A class can only inherit from one base classes, but can implement many interfaces.
A value type, already deriving from ValueType, cannot inherit from an ABC, but can implement an interface.
A class can contain fields and static members. An interface cannot.
A class can contain implementation, an interface cannot.
A class can have private and protected members, an interface cannot.
Abstract members of an ABC are always virtual. A class can implement an interface with non-virtual members.
1: Abstract Base Class
Yes, any abstract class that contains no implementation and consists of abstract methods only would be equivalent to interface.
A Java interface is not a class; it is a declaration of methods that need to be implemented by classes; a description of abilities, if you will. Abstract classes in Java are an interesting half-way point between proper classes and interfaces, as they define the available methods, but also provide some default implementations.
The fundamental difference between an abstract class and an interface in Java is that you can only extend one class; you can implement multiple interfaces. An abstract class describes what you are; an interface describes what you can do. What you are also defines what you can do -- but it has significantly stronger meaning.
In general, an Interface is a type that can be implemented by a class to indicate that the class exposes a behavior through a set of methods. For example, .Net has an ICollection interface that contains methods to interact with a collection.
In C++, an interface is a class where every method is abstract.
In Java and .Net, interfaces are independent types that are unrelated to classes.
Either way, classes can implement interfaces.
There could be several answers.
No, a class is not an interface - an interface defines a contract, a class is a type of object which can be created.
Yes, an interface can be viewed as a base class with only virtual methods - this is how interfaces are defined in C++.

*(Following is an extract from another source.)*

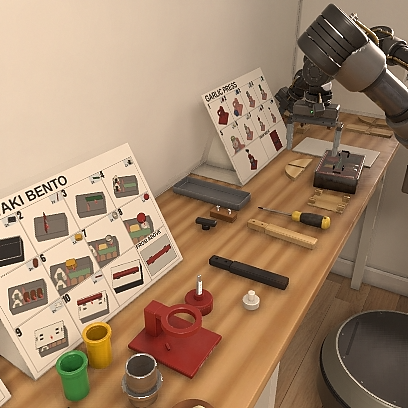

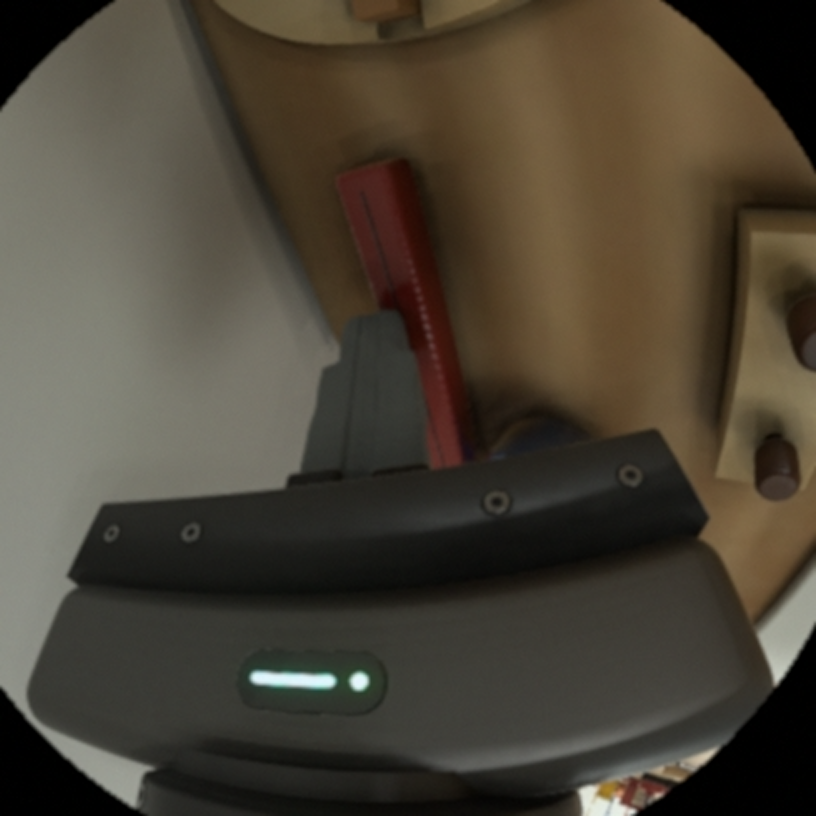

It's helpful to regard .net as having three "safe" kinds of types in .net: interfaces, classes, and value-types (there are also things like pointers and such, but those are another story), and three main contexts classes may be used: storage locations, heap objects, and generic constraints.
Heap objects may be of any type, but all heap objects behave like class objects. Heap objects of interface type are rare; they are not generally created within .net but may be created by code designed to work with older object models. Heap objects of class types contain one storage location for each field; heap objects of value types contain one storage location whose type is the value type in question.
Storage locations may likewise be of any type, but value-type storage locations differ from the others. A storage location of class type or interface type holds a class reference. A value-type storage location contains either a value primitive (byte, integer, char, floating-point number, etc.) or else contains a storage location for each field of the value type (so, e.g., a storage location of type Point holds two storage locations of type Int32, each of which holds a signed-32-bit-integer primitive).
Generic constraints may also be of any type, but constraints of interface types do not confine the constrained generic type parameter itself as being a class type, interface type, or value type. A method declared void Foo<T>(T param) where T:IWowzo could be called with a parameter of class type, interface type, or value type. If the routine is called with a value-type parameter, then param and any other storage locations declared to be of type T will be stored as value types. If the routine is called with a parameter of class type or integer type, then param and any other storage locations declared to be of type T will be stored as class references. It's important to note that if T is itself an interface type (IWozo or a derivative) then param will be passed as a reference to a heap object, and will behave like one regardless of whether the type of the object instance is a class object or value type. If struct Bar implements IWowzo, and myBar is a variable of type Bar, calling Foo<Bar>(myBar) may yield different semantics from Foo<IWowzo>(myBar); in the former case, the parameter will behave as a value type and in the latter case it will behave as a class type.